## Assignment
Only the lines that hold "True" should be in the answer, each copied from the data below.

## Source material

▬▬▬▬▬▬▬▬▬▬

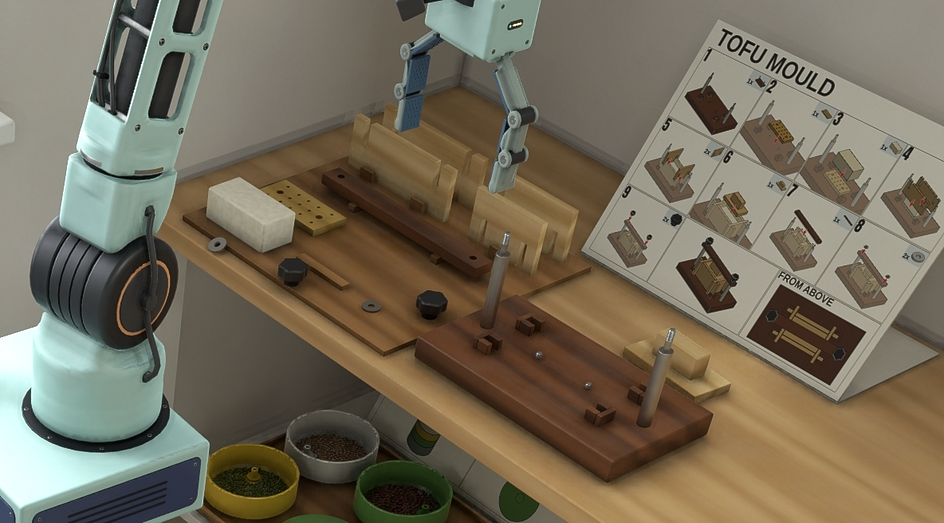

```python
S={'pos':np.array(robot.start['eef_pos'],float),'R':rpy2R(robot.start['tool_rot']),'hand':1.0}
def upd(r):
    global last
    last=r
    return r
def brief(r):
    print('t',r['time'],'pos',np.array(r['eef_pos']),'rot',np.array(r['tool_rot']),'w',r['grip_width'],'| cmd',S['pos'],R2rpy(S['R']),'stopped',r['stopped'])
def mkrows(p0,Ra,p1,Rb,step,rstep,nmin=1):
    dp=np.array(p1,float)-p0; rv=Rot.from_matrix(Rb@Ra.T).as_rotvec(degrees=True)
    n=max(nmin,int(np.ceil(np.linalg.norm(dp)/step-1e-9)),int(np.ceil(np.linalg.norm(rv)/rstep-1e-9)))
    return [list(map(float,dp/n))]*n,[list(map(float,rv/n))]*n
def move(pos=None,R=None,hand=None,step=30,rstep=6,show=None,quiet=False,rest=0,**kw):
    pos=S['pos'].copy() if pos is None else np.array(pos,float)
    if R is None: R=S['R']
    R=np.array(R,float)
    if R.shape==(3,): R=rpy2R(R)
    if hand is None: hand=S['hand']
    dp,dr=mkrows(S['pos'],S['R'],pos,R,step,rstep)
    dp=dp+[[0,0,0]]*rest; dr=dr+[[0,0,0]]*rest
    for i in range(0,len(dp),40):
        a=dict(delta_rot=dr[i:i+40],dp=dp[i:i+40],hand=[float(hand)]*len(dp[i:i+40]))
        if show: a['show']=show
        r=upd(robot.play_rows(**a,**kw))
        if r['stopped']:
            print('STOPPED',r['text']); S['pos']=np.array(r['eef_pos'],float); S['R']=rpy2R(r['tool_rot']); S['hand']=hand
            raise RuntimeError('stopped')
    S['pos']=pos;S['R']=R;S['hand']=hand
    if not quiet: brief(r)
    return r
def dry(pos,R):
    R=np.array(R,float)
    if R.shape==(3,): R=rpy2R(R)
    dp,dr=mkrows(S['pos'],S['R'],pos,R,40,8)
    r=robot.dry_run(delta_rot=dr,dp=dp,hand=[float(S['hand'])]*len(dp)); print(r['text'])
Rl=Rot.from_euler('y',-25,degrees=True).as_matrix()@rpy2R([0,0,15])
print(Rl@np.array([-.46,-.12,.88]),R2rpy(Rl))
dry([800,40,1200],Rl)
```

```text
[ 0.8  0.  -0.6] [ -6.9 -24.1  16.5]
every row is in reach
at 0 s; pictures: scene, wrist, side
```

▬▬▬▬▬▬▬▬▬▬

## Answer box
    dp=np.array(p1,float)-p0; rv=Rot.from_matrix(Rb@Ra.T).as_rotvec(degrees=True)
Rl=Rot.from_euler('y',-25,degrees=True).as_matrix()@rpy2R([0,0,15])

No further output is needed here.